Saturday, March 24, 2012

'Hacktivists' biggest data thieves in 2011: Verizon


A masked hacker, part of the Anonymous group, pictured in Lyon, France in January

Activists with hacker skills were behind more than half the data stolen in cyber attacks last year, according to findings released on Thursday by Verizon Communications.

While criminal groups accounted for an overwhelmingly majority of cyber strikes on networks, "hacktivists" were the ones who rampantly looted data once inside computers, Verizon said in an annual Data Breach Investigations Report.

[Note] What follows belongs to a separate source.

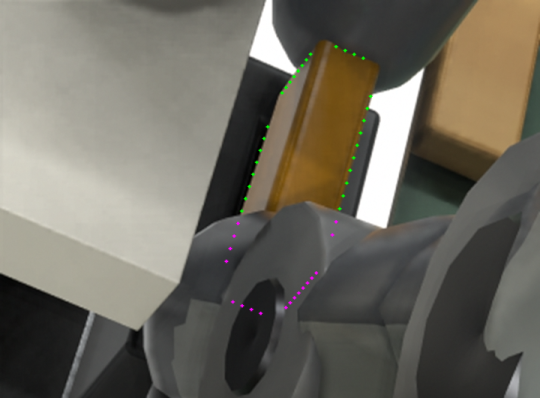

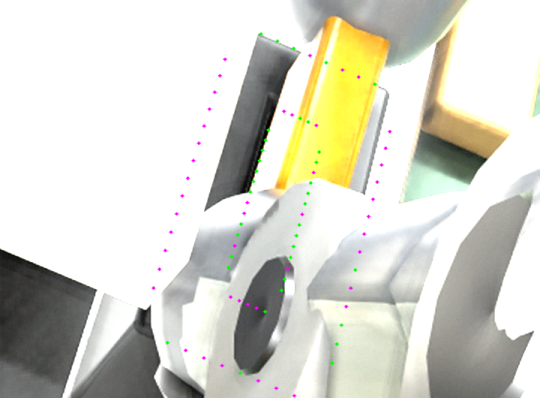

"This re-imagined and re-invigorated specter of 'hacktivism' rose to taunt organizations around the world," the US telecom titan said.

"Many, troubled by the shadowy nature of its origins and proclivity to embarrass victims, found this trend more frightening than other threats."

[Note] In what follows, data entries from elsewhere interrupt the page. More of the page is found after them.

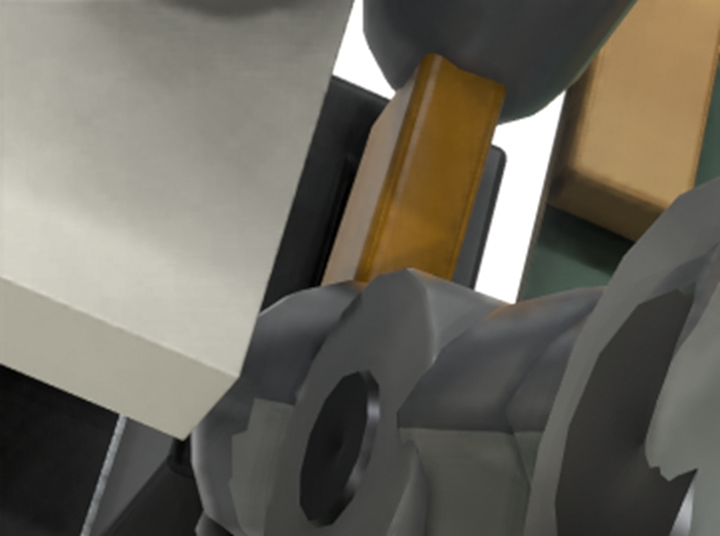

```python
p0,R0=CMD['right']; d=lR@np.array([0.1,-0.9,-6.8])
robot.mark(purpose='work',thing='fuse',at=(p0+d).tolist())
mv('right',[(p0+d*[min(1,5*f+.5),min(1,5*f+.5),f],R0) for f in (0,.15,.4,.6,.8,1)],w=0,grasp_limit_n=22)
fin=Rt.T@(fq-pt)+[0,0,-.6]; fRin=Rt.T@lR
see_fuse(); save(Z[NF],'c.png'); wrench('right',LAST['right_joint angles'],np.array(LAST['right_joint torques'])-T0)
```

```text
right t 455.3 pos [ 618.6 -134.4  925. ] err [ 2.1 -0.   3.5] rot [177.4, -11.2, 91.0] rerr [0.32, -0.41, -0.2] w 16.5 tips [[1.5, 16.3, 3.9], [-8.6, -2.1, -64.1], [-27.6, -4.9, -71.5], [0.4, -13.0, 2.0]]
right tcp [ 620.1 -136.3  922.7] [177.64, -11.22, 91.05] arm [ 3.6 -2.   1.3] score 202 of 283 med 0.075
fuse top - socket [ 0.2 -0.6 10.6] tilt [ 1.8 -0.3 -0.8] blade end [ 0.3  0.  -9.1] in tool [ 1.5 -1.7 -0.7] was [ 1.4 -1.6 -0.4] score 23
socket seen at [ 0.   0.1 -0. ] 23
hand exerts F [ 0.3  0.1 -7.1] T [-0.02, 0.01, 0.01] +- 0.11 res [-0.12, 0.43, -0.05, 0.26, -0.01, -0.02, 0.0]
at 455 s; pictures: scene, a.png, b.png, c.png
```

About 98 percent of computer network breaches at companies last year were the work of outsiders, with criminal groups out for profit were figured to be behind 83 percent of those attacks.

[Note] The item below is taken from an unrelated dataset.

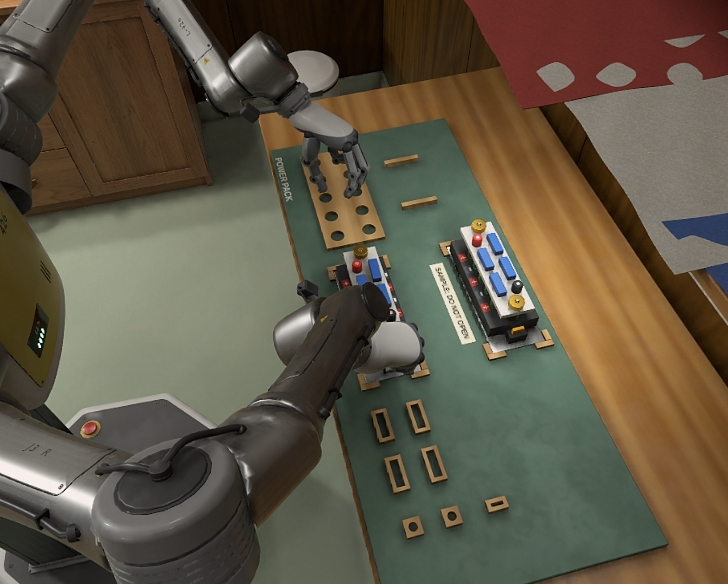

However, it was self-described activist organizations such as Anonymous and Lulz Security who stole 58 percent of the data while being involved in far fewer cyber attacks, according to Verizon.

"While good old-fashioned greed and avarice were still the prime movers, ideological dissent and schadenfreude took a more prominent role across the caseload," the report said.

The report cited data provided by the US Secret Service, the Dutch National High Tech Crime Unit, the Australian Federal Police, the Irish Reporting & Information Security Service and the Police Central e-Crime Unit of the London Metropolitan Police.

The Verizon findings were released on the same day that an IBM X-Force 2011 Trend and Risk report indicated that tightened security at companies is forcing cyber crooks to rethink tactics and shift to new fronts such as smartphones.

The X-Force report indicated hackers were increasingly resorting to automated password guessing programs, attacks on mobile gadgets, and "phishing" attacks that trick people into downloading viruses or revealing sensitive information.

"We've seen surprisingly good progress in the fight against computer crime through the IT industry's efforts to improve the quality of software," said X-Force threat intelligence and strategy manager Tom Cross.

"In response, criminals continue to evolve their techniques in an attempt to find new avenues into an organization."

Attack techniques include injected malicious code into legitimate websites or ruses that involve impersonating popular social networking services, X-Force warned.

In a bit of good news, the amount of spam email in 2011 was about half that in 2010, according to IBM.